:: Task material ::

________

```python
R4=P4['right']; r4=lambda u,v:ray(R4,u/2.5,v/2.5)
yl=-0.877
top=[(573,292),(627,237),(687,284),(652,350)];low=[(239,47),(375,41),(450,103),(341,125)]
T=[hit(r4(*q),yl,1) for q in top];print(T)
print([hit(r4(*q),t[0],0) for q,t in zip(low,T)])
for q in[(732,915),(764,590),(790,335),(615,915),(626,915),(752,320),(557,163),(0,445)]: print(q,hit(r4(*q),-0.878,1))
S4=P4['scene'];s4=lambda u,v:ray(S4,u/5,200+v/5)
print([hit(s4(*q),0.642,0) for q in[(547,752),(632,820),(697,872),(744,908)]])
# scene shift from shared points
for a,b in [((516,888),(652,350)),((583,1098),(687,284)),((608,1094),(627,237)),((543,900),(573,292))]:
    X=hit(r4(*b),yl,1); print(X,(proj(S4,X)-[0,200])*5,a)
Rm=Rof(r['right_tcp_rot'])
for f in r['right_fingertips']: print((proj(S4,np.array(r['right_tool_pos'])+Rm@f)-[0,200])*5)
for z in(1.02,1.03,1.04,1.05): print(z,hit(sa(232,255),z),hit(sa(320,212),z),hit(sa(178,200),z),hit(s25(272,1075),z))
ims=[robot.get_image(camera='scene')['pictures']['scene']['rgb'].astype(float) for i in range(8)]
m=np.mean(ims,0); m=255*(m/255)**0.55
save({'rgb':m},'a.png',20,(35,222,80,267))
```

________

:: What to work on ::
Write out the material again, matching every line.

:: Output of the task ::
```python
R4=P4['right']; r4=lambda u,v:ray(R4,u/2.5,v/2.5)
yl=-0.877
top=[(573,292),(627,237),(687,284),(652,350)];low=[(239,47),(375,41),(450,103),(341,125)]
T=[hit(r4(*q),yl,1) for q in top];print(T)
print([hit(r4(*q),t[0],0) for q,t in zip(low,T)])
for q in[(732,915),(764,590),(790,335),(615,915),(626,915),(752,320),(557,163),(0,445)]: print(q,hit(r4(*q),-0.878,1))
S4=P4['scene'];s4=lambda u,v:ray(S4,u/5,200+v/5)
print([hit(s4(*q),0.642,0) for q in[(547,752),(632,820),(697,872),(744,908)]])
# scene shift from shared points
for a,b in [((516,888),(652,350)),((583,1098),(687,284)),((608,1094),(627,237)),((543,900),(573,292))]:
    X=hit(r4(*b),yl,1); print(X,(proj(S4,X)-[0,200])*5,a)
Rm=Rof(r['right_tcp_rot'])
for f in r['right_fingertips']: print((proj(S4,np.array(r['right_tool_pos'])+Rm@f)-[0,200])*5)
for z in(1.02,1.03,1.04,1.05): print(z,hit(sa(232,255),z),hit(sa(320,212),z),hit(sa(178,200),z),hit(s25(272,1075),z))
ims=[robot.get_image(camera='scene')['pictures']['scene']['rgb'].astype(float) for i in range(8)]
m=np.mean(ims,0); m=255*(m/255)**0.55
save({'rgb':m},'a.png',20,(35,222,80,267))
```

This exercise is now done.